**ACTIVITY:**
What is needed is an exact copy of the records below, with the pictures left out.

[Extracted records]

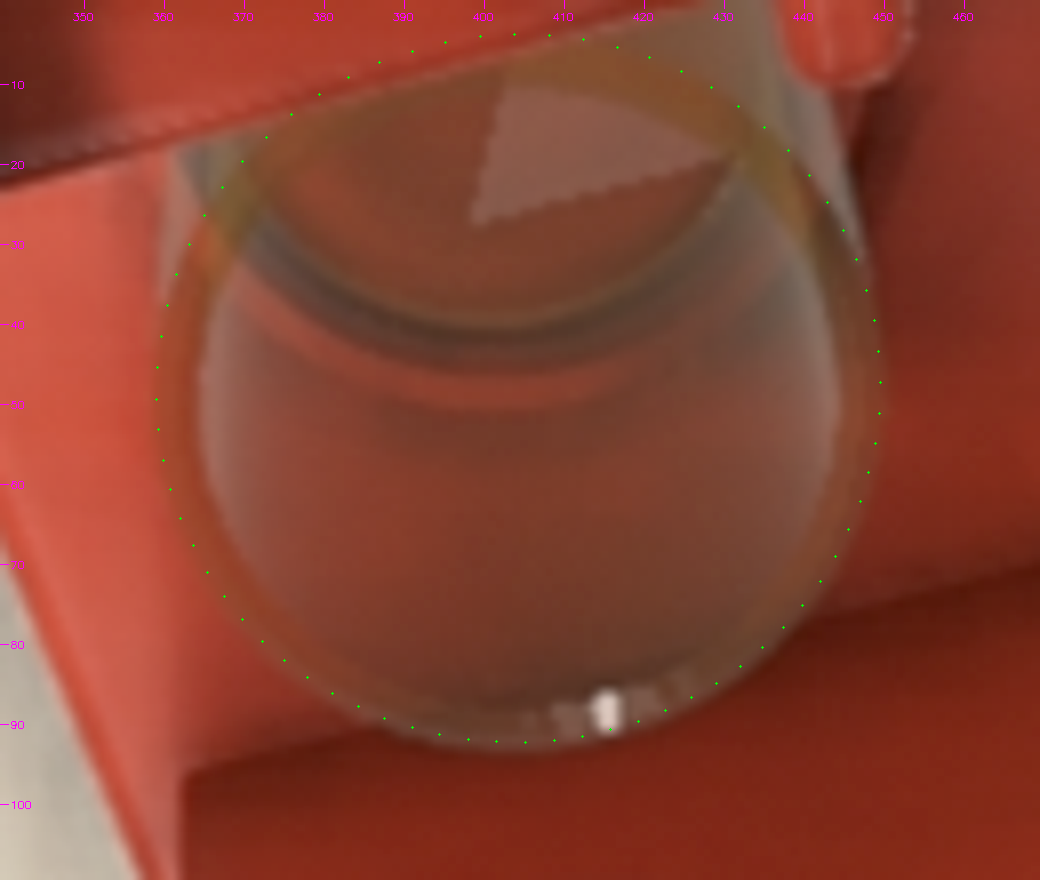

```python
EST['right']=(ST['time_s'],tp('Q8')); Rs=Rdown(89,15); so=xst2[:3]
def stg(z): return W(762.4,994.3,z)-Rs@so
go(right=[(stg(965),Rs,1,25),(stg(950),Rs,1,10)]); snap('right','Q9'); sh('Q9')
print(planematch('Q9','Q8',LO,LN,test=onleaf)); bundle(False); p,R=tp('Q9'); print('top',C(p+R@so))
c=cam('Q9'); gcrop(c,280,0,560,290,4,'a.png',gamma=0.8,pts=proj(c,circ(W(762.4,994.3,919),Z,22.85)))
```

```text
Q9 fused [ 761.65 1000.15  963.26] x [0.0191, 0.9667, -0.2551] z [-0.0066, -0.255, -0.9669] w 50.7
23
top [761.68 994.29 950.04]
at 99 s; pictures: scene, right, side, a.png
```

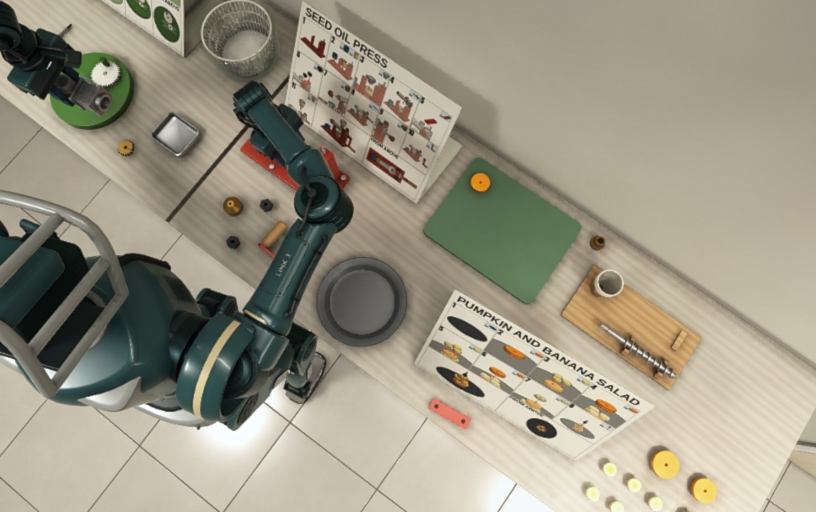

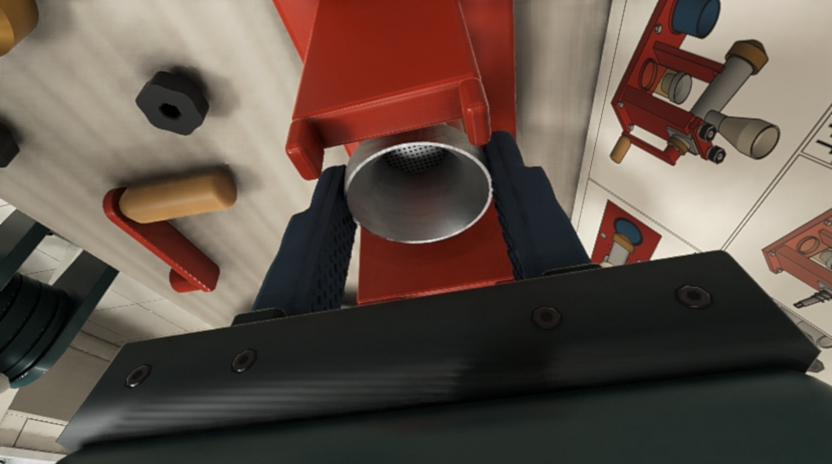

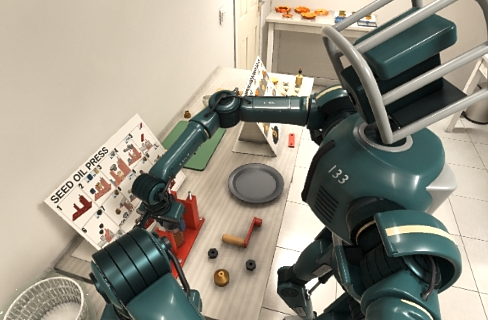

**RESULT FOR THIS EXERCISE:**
```python
EST['right']=(ST['time_s'],tp('Q8')); Rs=Rdown(89,15); so=xst2[:3]
def stg(z): return W(762.4,994.3,z)-Rs@so
go(right=[(stg(965),Rs,1,25),(stg(950),Rs,1,10)]); snap('right','Q9'); sh('Q9')
print(planematch('Q9','Q8',LO,LN,test=onleaf)); bundle(False); p,R=tp('Q9'); print('top',C(p+R@so))
c=cam('Q9'); gcrop(c,280,0,560,290,4,'a.png',gamma=0.8,pts=proj(c,circ(W(762.4,994.3,919),Z,22.85)))
```

```text
Q9 fused [ 761.65 1000.15  963.26] x [0.0191, 0.9667, -0.2551] z [-0.0066, -0.255, -0.9669] w 50.7
23
top [761.68 994.29 950.04]
at 99 s; pictures: scene, right, side, a.png
```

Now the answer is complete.